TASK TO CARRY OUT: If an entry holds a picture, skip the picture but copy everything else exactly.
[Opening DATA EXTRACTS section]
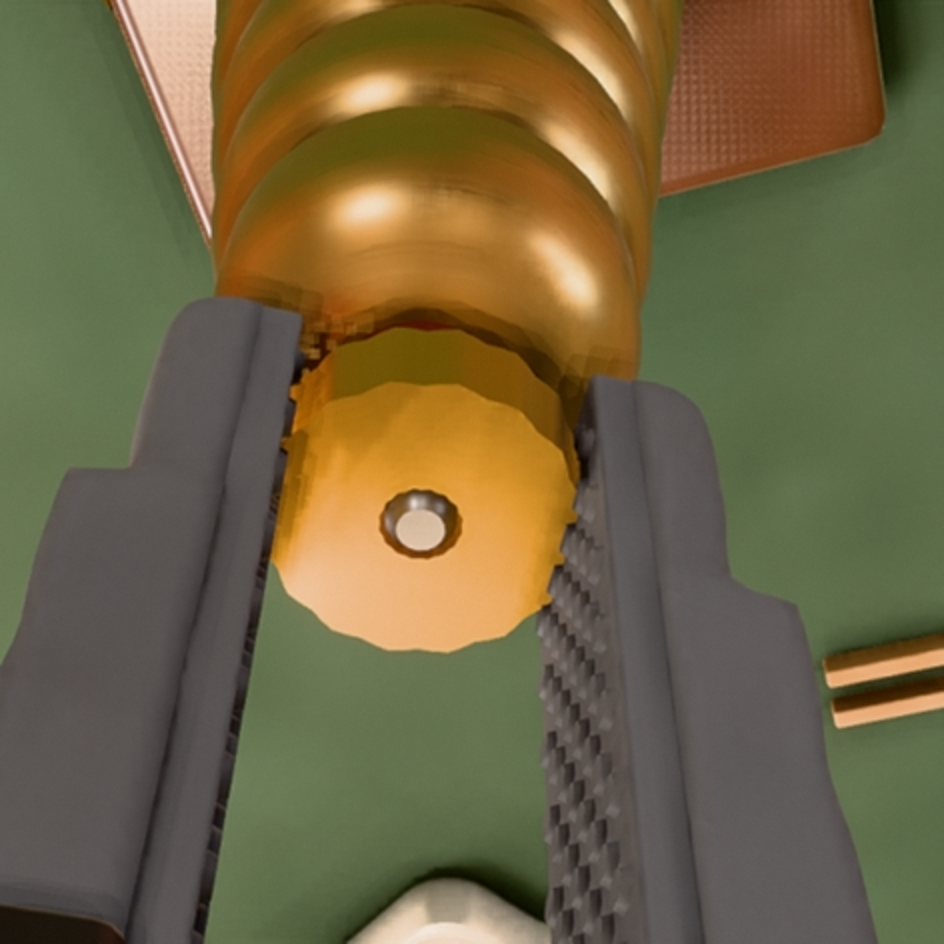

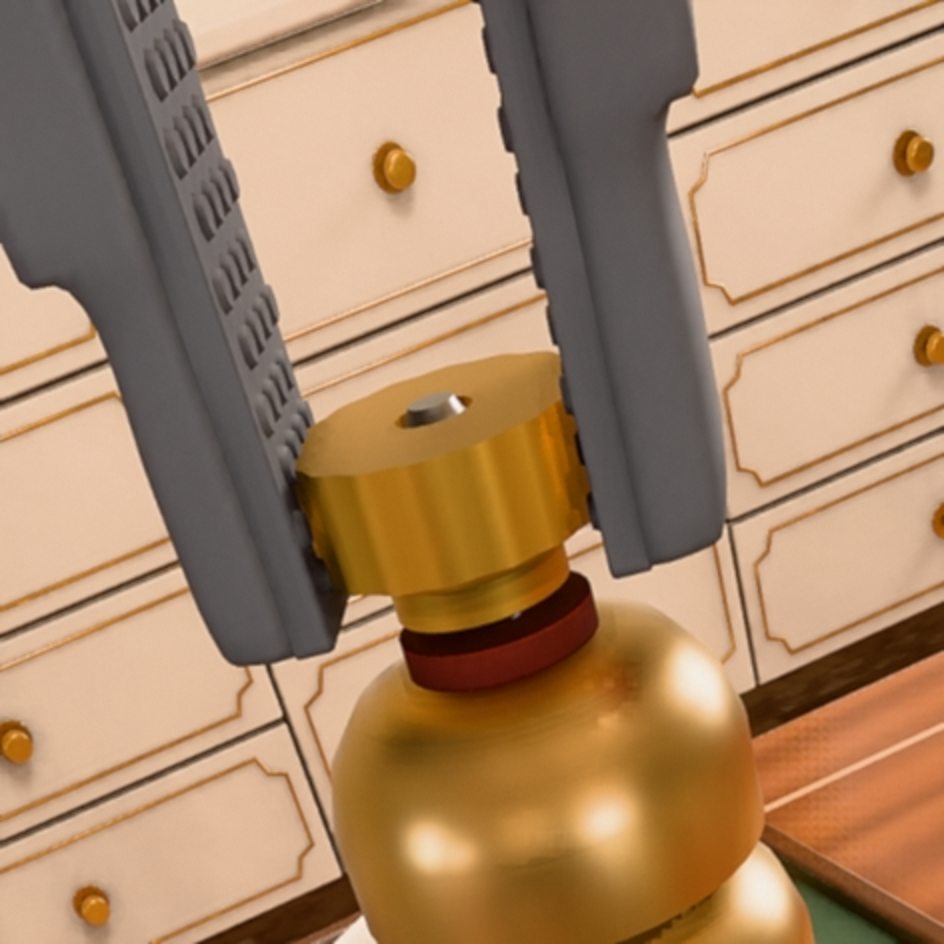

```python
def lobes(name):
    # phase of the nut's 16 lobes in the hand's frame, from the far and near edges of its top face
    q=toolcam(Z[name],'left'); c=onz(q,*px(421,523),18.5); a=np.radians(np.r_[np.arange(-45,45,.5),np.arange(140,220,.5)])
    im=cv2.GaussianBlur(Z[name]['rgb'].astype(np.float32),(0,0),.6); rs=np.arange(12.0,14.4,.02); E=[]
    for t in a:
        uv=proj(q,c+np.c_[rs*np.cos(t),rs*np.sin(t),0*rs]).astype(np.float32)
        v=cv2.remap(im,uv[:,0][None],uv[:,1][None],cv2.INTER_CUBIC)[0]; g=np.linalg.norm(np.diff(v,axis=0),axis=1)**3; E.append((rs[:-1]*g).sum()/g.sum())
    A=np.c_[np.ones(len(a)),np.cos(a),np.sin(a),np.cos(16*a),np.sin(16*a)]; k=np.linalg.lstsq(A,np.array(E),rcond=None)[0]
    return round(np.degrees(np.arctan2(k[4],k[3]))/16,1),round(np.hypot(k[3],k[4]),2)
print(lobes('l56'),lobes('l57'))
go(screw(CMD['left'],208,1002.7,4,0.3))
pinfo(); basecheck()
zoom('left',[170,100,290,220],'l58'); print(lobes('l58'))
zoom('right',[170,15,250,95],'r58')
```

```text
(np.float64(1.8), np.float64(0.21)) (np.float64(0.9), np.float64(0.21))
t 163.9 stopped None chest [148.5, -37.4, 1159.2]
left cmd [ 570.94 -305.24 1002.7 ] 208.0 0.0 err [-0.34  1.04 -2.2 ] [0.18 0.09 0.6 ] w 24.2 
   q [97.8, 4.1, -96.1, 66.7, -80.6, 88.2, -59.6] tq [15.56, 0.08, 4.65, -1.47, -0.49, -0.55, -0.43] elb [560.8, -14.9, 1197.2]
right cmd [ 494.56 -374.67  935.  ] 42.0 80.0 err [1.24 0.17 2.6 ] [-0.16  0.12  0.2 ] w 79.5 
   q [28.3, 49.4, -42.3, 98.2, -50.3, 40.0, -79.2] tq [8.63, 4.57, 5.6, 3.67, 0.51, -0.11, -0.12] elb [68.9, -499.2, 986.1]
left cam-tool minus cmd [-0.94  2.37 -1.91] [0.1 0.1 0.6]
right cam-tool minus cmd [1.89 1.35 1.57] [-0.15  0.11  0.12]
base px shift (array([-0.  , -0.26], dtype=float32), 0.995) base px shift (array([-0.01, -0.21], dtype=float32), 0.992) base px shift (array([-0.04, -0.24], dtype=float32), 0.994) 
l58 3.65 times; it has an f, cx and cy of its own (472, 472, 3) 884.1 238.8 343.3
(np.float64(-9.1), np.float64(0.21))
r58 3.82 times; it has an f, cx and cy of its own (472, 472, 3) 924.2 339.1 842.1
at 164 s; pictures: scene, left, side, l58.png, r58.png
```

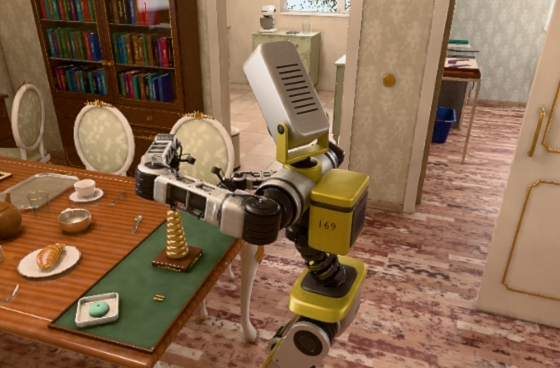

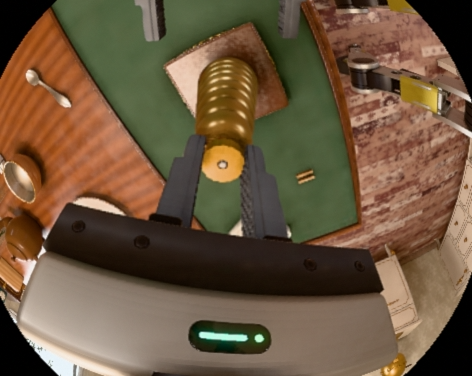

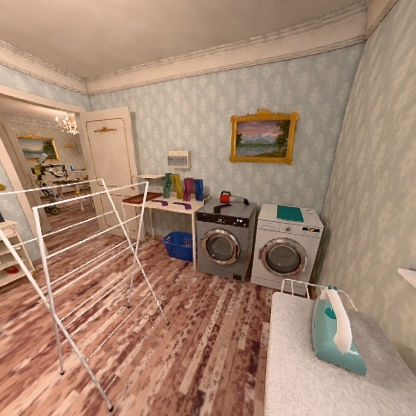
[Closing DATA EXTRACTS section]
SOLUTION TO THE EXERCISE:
```python
def lobes(name):
    # phase of the nut's 16 lobes in the hand's frame, from the far and near edges of its top face
    q=toolcam(Z[name],'left'); c=onz(q,*px(421,523),18.5); a=np.radians(np.r_[np.arange(-45,45,.5),np.arange(140,220,.5)])
    im=cv2.GaussianBlur(Z[name]['rgb'].astype(np.float32),(0,0),.6); rs=np.arange(12.0,14.4,.02); E=[]
    for t in a:
        uv=proj(q,c+np.c_[rs*np.cos(t),rs*np.sin(t),0*rs]).astype(np.float32)
        v=cv2.remap(im,uv[:,0][None],uv[:,1][None],cv2.INTER_CUBIC)[0]; g=np.linalg.norm(np.diff(v,axis=0),axis=1)**3; E.append((rs[:-1]*g).sum()/g.sum())
    A=np.c_[np.ones(len(a)),np.cos(a),np.sin(a),np.cos(16*a),np.sin(16*a)]; k=np.linalg.lstsq(A,np.array(E),rcond=None)[0]
    return round(np.degrees(np.arctan2(k[4],k[3]))/16,1),round(np.hypot(k[3],k[4]),2)
print(lobes('l56'),lobes('l57'))
go(screw(CMD['left'],208,1002.7,4,0.3))
pinfo(); basecheck()
zoom('left',[170,100,290,220],'l58'); print(lobes('l58'))
zoom('right',[170,15,250,95],'r58')
```

```text
(np.float64(1.8), np.float64(0.21)) (np.float64(0.9), np.float64(0.21))
t 163.9 stopped None chest [148.5, -37.4, 1159.2]
left cmd [ 570.94 -305.24 1002.7 ] 208.0 0.0 err [-0.34  1.04 -2.2 ] [0.18 0.09 0.6 ] w 24.2 
   q [97.8, 4.1, -96.1, 66.7, -80.6, 88.2, -59.6] tq [15.56, 0.08, 4.65, -1.47, -0.49, -0.55, -0.43] elb [560.8, -14.9, 1197.2]
right cmd [ 494.56 -374.67  935.  ] 42.0 80.0 err [1.24 0.17 2.6 ] [-0.16  0.12  0.2 ] w 79.5 
   q [28.3, 49.4, -42.3, 98.2, -50.3, 40.0, -79.2] tq [8.63, 4.57, 5.6, 3.67, 0.51, -0.11, -0.12] elb [68.9, -499.2, 986.1]
left cam-tool minus cmd [-0.94  2.37 -1.91] [0.1 0.1 0.6]
right cam-tool minus cmd [1.89 1.35 1.57] [-0.15  0.11  0.12]
base px shift (array([-0.  , -0.26], dtype=float32), 0.995) base px shift (array([-0.01, -0.21], dtype=float32), 0.992) base px shift (array([-0.04, -0.24], dtype=float32), 0.994) 
l58 3.65 times; it has an f, cx and cy of its own (472, 472, 3) 884.1 238.8 343.3
(np.float64(-9.1), np.float64(0.21))
r58 3.82 times; it has an f, cx and cy of its own (472, 472, 3) 924.2 339.1 842.1
at 164 s; pictures: scene, left, side, l58.png, r58.png
```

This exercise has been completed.